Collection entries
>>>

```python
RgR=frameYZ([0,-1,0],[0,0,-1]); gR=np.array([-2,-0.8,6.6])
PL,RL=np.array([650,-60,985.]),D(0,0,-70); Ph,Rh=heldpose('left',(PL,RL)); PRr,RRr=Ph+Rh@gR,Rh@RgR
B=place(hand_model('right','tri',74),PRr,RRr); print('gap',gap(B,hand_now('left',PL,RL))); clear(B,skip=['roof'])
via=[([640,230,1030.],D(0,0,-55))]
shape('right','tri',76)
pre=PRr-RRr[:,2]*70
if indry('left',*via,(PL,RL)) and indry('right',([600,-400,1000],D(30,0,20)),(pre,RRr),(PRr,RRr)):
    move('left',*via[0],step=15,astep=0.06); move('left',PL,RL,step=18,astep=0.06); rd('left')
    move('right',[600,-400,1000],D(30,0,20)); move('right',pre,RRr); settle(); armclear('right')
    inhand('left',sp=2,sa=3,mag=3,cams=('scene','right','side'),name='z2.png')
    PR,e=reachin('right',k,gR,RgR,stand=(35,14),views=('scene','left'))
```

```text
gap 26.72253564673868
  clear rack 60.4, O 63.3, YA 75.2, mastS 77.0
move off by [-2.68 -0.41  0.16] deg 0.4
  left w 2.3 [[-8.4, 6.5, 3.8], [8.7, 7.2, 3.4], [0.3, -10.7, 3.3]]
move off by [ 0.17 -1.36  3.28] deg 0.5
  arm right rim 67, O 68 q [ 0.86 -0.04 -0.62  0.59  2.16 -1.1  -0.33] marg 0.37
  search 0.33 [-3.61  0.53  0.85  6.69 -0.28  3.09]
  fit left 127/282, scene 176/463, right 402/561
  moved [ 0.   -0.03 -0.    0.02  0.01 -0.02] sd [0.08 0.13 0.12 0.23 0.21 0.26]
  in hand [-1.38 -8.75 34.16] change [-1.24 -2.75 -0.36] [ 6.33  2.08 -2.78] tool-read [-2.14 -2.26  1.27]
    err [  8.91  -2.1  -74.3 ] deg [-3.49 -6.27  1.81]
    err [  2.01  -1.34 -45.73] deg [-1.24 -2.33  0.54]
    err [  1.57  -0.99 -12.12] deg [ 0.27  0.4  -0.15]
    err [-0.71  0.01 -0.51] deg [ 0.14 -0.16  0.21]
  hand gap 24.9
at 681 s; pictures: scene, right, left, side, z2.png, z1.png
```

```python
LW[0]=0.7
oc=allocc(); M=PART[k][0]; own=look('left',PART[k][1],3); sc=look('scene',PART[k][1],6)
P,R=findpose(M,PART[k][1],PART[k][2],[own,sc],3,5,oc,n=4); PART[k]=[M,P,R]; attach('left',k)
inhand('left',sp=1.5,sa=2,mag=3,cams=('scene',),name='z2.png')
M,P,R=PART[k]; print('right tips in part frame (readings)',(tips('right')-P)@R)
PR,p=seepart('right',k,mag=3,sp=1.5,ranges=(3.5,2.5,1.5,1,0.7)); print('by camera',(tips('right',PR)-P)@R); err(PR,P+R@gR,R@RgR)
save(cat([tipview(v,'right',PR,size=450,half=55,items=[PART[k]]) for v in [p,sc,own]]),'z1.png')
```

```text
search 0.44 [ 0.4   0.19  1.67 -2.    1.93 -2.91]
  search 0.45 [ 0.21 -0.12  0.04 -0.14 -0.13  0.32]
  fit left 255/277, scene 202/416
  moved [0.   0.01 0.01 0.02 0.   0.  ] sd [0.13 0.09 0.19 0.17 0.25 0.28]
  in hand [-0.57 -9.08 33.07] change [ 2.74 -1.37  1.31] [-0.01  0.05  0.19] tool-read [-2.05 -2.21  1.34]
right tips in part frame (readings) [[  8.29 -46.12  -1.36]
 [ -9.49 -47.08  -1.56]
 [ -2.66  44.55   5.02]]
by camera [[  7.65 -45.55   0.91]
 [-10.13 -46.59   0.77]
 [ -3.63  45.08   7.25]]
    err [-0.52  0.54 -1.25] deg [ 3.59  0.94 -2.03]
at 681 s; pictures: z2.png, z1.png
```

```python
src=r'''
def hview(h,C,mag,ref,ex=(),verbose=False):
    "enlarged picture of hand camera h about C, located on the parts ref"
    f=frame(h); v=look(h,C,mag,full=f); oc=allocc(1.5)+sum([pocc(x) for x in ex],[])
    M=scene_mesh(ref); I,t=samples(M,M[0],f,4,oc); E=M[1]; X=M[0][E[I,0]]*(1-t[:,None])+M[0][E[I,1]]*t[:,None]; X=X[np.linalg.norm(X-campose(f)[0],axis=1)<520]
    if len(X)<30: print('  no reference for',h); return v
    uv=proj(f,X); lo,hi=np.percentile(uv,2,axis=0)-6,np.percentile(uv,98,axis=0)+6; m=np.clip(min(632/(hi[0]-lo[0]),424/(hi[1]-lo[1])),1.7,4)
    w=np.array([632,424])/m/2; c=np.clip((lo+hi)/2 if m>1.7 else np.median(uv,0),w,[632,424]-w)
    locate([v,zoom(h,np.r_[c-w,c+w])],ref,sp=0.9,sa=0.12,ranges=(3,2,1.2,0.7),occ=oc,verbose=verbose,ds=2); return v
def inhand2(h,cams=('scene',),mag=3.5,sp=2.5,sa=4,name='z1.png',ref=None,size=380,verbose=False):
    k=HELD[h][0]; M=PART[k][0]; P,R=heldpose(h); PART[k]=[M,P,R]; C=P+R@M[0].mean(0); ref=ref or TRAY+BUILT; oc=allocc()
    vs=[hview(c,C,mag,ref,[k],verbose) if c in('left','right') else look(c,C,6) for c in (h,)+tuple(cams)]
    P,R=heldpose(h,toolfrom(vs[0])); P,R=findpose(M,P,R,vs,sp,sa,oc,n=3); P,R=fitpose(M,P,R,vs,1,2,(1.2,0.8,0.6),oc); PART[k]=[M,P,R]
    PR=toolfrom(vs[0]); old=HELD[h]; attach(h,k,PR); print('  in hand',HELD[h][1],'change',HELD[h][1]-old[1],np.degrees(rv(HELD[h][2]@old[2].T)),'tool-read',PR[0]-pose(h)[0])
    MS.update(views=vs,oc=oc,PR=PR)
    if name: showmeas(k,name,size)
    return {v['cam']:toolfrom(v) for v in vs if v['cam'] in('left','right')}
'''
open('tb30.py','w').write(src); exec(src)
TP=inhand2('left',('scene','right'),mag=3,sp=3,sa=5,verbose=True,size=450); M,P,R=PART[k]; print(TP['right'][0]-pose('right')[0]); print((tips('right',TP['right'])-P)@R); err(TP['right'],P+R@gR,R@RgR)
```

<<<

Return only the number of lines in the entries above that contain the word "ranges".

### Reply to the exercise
2